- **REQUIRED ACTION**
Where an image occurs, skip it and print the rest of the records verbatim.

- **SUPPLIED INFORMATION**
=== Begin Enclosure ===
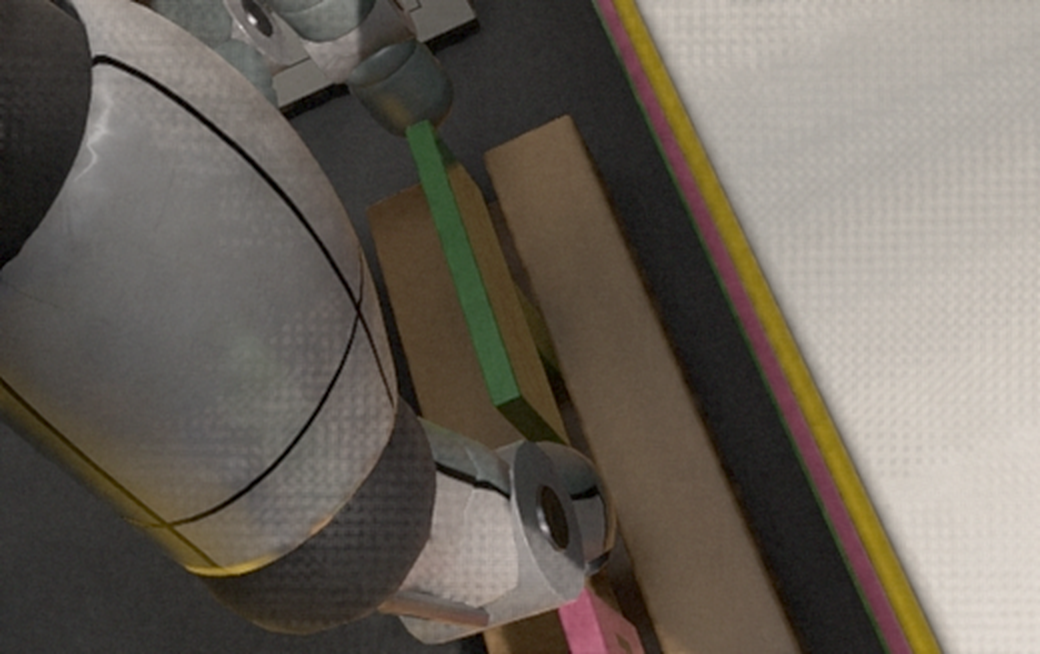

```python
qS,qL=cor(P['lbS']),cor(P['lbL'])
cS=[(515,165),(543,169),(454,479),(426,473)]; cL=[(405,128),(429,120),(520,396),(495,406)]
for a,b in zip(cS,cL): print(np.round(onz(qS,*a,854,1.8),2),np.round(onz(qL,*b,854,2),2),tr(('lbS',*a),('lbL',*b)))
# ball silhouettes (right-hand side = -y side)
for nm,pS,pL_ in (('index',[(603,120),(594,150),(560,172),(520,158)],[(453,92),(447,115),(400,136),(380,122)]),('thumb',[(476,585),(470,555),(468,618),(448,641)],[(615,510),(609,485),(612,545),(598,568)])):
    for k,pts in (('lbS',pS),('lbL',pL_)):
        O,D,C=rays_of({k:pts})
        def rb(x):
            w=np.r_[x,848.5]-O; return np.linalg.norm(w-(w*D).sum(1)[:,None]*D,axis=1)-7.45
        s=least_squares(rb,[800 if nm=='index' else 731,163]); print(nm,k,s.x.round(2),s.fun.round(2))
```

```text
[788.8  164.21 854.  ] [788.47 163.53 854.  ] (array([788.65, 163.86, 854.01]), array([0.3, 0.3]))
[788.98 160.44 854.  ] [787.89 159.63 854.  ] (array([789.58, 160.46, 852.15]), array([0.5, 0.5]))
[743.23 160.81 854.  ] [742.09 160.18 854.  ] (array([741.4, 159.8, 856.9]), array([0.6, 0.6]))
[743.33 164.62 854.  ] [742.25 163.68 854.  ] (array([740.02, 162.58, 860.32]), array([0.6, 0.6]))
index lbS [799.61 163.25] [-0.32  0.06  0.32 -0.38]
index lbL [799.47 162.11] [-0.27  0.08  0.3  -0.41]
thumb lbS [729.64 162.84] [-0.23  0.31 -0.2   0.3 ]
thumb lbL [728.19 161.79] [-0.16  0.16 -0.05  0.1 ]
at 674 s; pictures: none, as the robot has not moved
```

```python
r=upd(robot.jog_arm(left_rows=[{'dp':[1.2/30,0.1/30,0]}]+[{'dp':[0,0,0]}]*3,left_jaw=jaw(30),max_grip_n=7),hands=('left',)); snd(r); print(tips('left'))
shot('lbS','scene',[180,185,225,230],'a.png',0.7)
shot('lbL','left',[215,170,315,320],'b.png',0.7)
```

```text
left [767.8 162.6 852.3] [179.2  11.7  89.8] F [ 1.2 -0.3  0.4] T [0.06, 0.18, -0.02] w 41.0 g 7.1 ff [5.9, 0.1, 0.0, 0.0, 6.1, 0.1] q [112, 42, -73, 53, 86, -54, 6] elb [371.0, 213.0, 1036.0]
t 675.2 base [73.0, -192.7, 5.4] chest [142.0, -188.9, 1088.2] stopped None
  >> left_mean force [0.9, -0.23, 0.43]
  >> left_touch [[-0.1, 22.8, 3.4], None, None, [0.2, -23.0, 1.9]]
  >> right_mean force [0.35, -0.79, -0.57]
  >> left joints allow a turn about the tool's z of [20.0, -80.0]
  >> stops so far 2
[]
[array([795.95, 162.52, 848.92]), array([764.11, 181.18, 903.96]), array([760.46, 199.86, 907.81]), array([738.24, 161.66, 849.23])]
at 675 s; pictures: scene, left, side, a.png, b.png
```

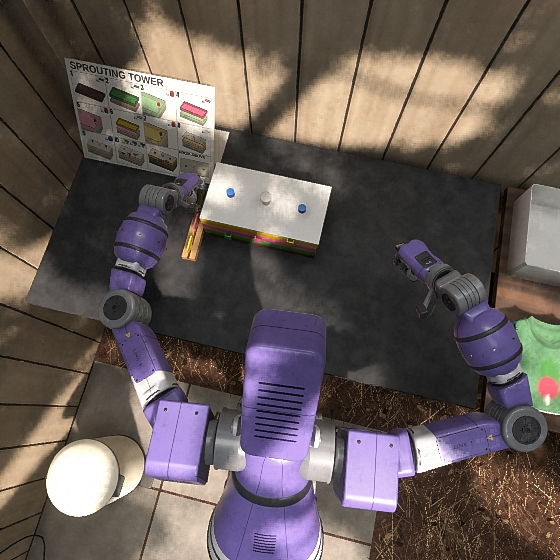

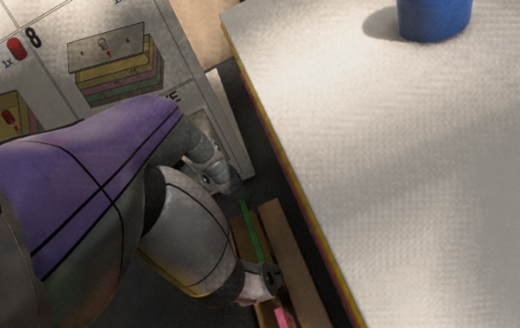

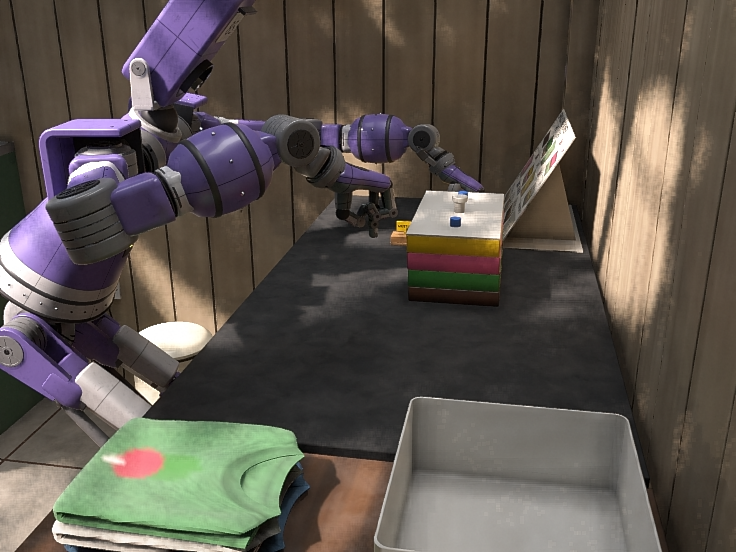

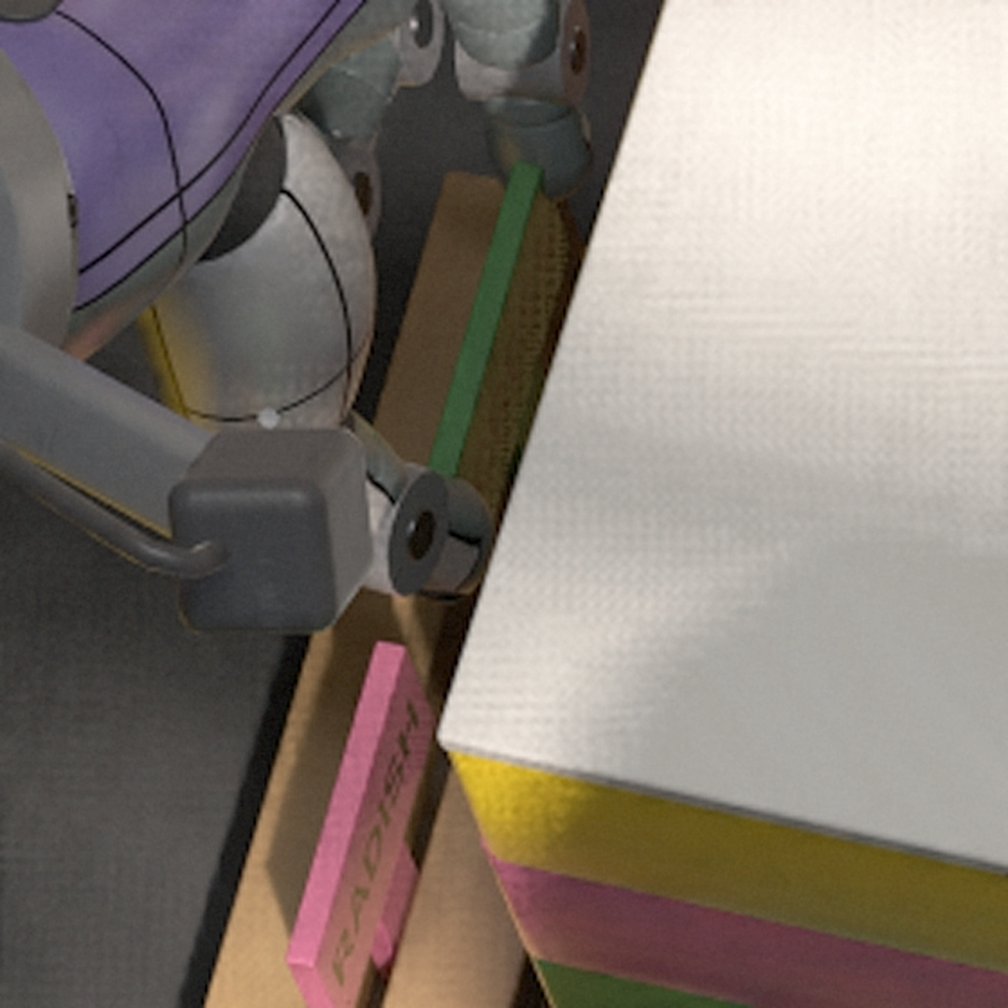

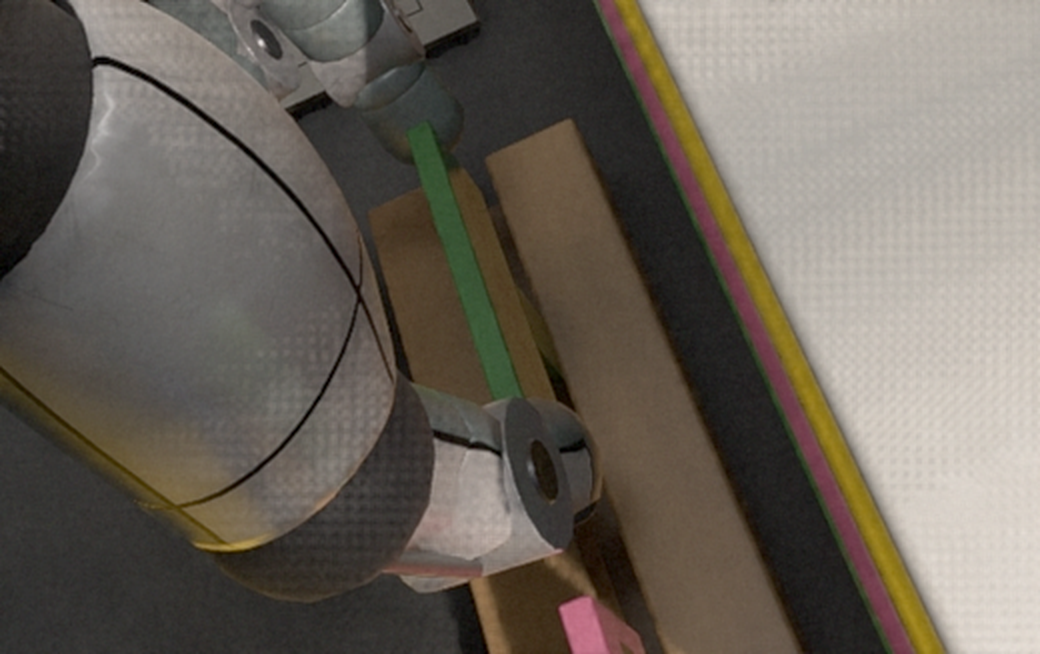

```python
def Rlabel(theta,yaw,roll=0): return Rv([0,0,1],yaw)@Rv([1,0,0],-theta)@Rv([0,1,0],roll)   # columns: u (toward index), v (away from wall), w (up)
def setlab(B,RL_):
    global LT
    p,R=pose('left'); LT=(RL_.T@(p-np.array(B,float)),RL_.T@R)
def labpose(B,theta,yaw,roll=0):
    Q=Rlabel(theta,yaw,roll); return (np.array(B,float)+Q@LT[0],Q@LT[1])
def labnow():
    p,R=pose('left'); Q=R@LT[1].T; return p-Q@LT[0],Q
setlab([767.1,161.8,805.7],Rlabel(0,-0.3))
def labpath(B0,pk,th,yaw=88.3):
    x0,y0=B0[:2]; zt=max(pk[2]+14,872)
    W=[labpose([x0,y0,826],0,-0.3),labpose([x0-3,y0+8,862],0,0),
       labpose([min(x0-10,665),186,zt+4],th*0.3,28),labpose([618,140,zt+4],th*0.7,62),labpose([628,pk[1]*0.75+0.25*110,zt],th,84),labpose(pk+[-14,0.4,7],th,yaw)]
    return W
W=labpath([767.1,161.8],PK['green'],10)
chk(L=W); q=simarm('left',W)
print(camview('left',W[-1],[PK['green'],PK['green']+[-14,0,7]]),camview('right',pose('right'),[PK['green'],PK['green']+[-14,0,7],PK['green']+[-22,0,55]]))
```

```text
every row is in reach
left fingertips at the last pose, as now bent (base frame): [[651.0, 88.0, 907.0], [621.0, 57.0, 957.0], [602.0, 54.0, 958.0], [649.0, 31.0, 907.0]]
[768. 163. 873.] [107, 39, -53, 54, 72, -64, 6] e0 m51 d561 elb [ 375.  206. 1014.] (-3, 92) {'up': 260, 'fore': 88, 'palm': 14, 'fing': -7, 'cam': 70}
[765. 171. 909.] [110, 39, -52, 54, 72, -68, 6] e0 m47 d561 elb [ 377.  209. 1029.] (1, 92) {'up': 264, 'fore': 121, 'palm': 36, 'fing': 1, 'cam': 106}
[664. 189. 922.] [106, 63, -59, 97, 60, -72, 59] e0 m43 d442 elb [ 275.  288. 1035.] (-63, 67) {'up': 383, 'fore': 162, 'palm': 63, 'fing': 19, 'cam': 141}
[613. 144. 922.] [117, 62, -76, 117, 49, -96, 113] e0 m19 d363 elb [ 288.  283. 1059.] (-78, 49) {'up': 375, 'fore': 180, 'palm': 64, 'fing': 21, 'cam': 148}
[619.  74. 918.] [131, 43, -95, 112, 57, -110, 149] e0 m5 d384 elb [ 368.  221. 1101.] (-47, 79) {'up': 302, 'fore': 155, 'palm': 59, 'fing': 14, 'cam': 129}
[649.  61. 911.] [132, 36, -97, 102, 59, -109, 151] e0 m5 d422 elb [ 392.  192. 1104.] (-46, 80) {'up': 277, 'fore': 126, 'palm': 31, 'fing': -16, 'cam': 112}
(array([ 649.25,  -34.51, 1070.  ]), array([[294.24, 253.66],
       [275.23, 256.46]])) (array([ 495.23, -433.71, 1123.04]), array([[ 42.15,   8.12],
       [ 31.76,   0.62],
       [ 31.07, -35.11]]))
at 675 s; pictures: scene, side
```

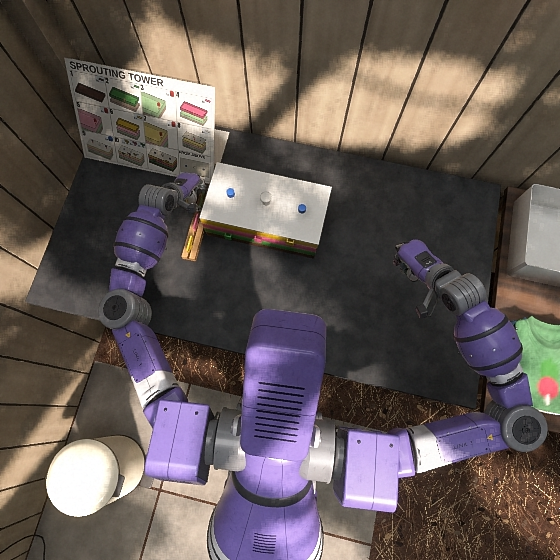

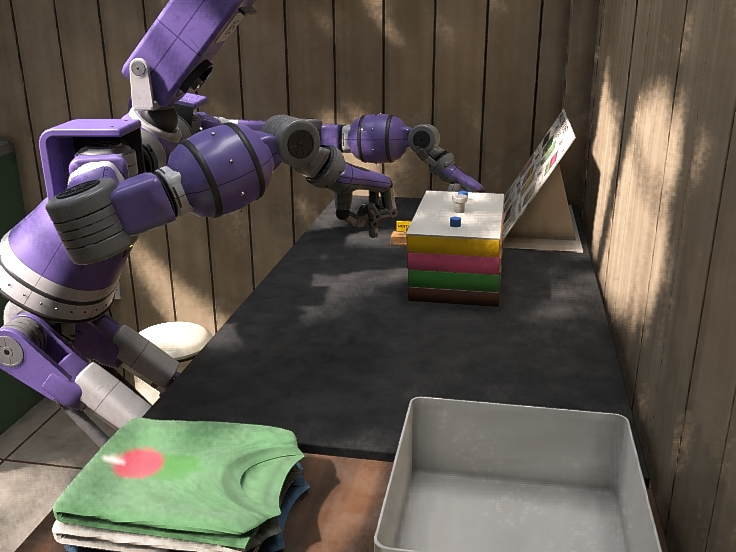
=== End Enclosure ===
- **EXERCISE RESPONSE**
```python
qS,qL=cor(P['lbS']),cor(P['lbL'])
cS=[(515,165),(543,169),(454,479),(426,473)]; cL=[(405,128),(429,120),(520,396),(495,406)]
for a,b in zip(cS,cL): print(np.round(onz(qS,*a,854,1.8),2),np.round(onz(qL,*b,854,2),2),tr(('lbS',*a),('lbL',*b)))
# ball silhouettes (right-hand side = -y side)
for nm,pS,pL_ in (('index',[(603,120),(594,150),(560,172),(520,158)],[(453,92),(447,115),(400,136),(380,122)]),('thumb',[(476,585),(470,555),(468,618),(448,641)],[(615,510),(609,485),(612,545),(598,568)])):
    for k,pts in (('lbS',pS),('lbL',pL_)):
        O,D,C=rays_of({k:pts})
        def rb(x):
            w=np.r_[x,848.5]-O; return np.linalg.norm(w-(w*D).sum(1)[:,None]*D,axis=1)-7.45
        s=least_squares(rb,[800 if nm=='index' else 731,163]); print(nm,k,s.x.round(2),s.fun.round(2))
```

```text
[788.8  164.21 854.  ] [788.47 163.53 854.  ] (array([788.65, 163.86, 854.01]), array([0.3, 0.3]))
[788.98 160.44 854.  ] [787.89 159.63 854.  ] (array([789.58, 160.46, 852.15]), array([0.5, 0.5]))
[743.23 160.81 854.  ] [742.09 160.18 854.  ] (array([741.4, 159.8, 856.9]), array([0.6, 0.6]))
[743.33 164.62 854.  ] [742.25 163.68 854.  ] (array([740.02, 162.58, 860.32]), array([0.6, 0.6]))
index lbS [799.61 163.25] [-0.32  0.06  0.32 -0.38]
index lbL [799.47 162.11] [-0.27  0.08  0.3  -0.41]
thumb lbS [729.64 162.84] [-0.23  0.31 -0.2   0.3 ]
thumb lbL [728.19 161.79] [-0.16  0.16 -0.05  0.1 ]
at 674 s; pictures: none, as the robot has not moved
```

```python
r=upd(robot.jog_arm(left_rows=[{'dp':[1.2/30,0.1/30,0]}]+[{'dp':[0,0,0]}]*3,left_jaw=jaw(30),max_grip_n=7),hands=('left',)); snd(r); print(tips('left'))
shot('lbS','scene',[180,185,225,230],'a.png',0.7)
shot('lbL','left',[215,170,315,320],'b.png',0.7)
```

```text
left [767.8 162.6 852.3] [179.2  11.7  89.8] F [ 1.2 -0.3  0.4] T [0.06, 0.18, -0.02] w 41.0 g 7.1 ff [5.9, 0.1, 0.0, 0.0, 6.1, 0.1] q [112, 42, -73, 53, 86, -54, 6] elb [371.0, 213.0, 1036.0]
t 675.2 base [73.0, -192.7, 5.4] chest [142.0, -188.9, 1088.2] stopped None
  >> left_mean force [0.9, -0.23, 0.43]
  >> left_touch [[-0.1, 22.8, 3.4], None, None, [0.2, -23.0, 1.9]]
  >> right_mean force [0.35, -0.79, -0.57]
  >> left joints allow a turn about the tool's z of [20.0, -80.0]
  >> stops so far 2
[]
[array([795.95, 162.52, 848.92]), array([764.11, 181.18, 903.96]), array([760.46, 199.86, 907.81]), array([738.24, 161.66, 849.23])]
at 675 s; pictures: scene, left, side, a.png, b.png
```






```python
def Rlabel(theta,yaw,roll=0): return Rv([0,0,1],yaw)@Rv([1,0,0],-theta)@Rv([0,1,0],roll)   # columns: u (toward index), v (away from wall), w (up)
def setlab(B,RL_):
    global LT
    p,R=pose('left'); LT=(RL_.T@(p-np.array(B,float)),RL_.T@R)
def labpose(B,theta,yaw,roll=0):
    Q=Rlabel(theta,yaw,roll); return (np.array(B,float)+Q@LT[0],Q@LT[1])
def labnow():
    p,R=pose('left'); Q=R@LT[1].T; return p-Q@LT[0],Q
setlab([767.1,161.8,805.7],Rlabel(0,-0.3))
def labpath(B0,pk,th,yaw=88.3):
    x0,y0=B0[:2]; zt=max(pk[2]+14,872)
    W=[labpose([x0,y0,826],0,-0.3),labpose([x0-3,y0+8,862],0,0),
       labpose([min(x0-10,665),186,zt+4],th*0.3,28),labpose([618,140,zt+4],th*0.7,62),labpose([628,pk[1]*0.75+0.25*110,zt],th,84),labpose(pk+[-14,0.4,7],th,yaw)]
    return W
W=labpath([767.1,161.8],PK['green'],10)
chk(L=W); q=simarm('left',W)
print(camview('left',W[-1],[PK['green'],PK['green']+[-14,0,7]]),camview('right',pose('right'),[PK['green'],PK['green']+[-14,0,7],PK['green']+[-22,0,55]]))
```

```text
every row is in reach
left fingertips at the last pose, as now bent (base frame): [[651.0, 88.0, 907.0], [621.0, 57.0, 957.0], [602.0, 54.0, 958.0], [649.0, 31.0, 907.0]]
[768. 163. 873.] [107, 39, -53, 54, 72, -64, 6] e0 m51 d561 elb [ 375.  206. 1014.] (-3, 92) {'up': 260, 'fore': 88, 'palm': 14, 'fing': -7, 'cam': 70}
[765. 171. 909.] [110, 39, -52, 54, 72, -68, 6] e0 m47 d561 elb [ 377.  209. 1029.] (1, 92) {'up': 264, 'fore': 121, 'palm': 36, 'fing': 1, 'cam': 106}
[664. 189. 922.] [106, 63, -59, 97, 60, -72, 59] e0 m43 d442 elb [ 275.  288. 1035.] (-63, 67) {'up': 383, 'fore': 162, 'palm': 63, 'fing': 19, 'cam': 141}
[613. 144. 922.] [117, 62, -76, 117, 49, -96, 113] e0 m19 d363 elb [ 288.  283. 1059.] (-78, 49) {'up': 375, 'fore': 180, 'palm': 64, 'fing': 21, 'cam': 148}
[619.  74. 918.] [131, 43, -95, 112, 57, -110, 149] e0 m5 d384 elb [ 368.  221. 1101.] (-47, 79) {'up': 302, 'fore': 155, 'palm': 59, 'fing': 14, 'cam': 129}
[649.  61. 911.] [132, 36, -97, 102, 59, -109, 151] e0 m5 d422 elb [ 392.  192. 1104.] (-46, 80) {'up': 277, 'fore': 126, 'palm': 31, 'fing': -16, 'cam': 112}
(array([ 649.25,  -34.51, 1070.  ]), array([[294.24, 253.66],
       [275.23, 256.46]])) (array([ 495.23, -433.71, 1123.04]), array([[ 42.15,   8.12],
       [ 31.76,   0.62],
       [ 31.07, -35.11]]))
at 675 s; pictures: scene, side
```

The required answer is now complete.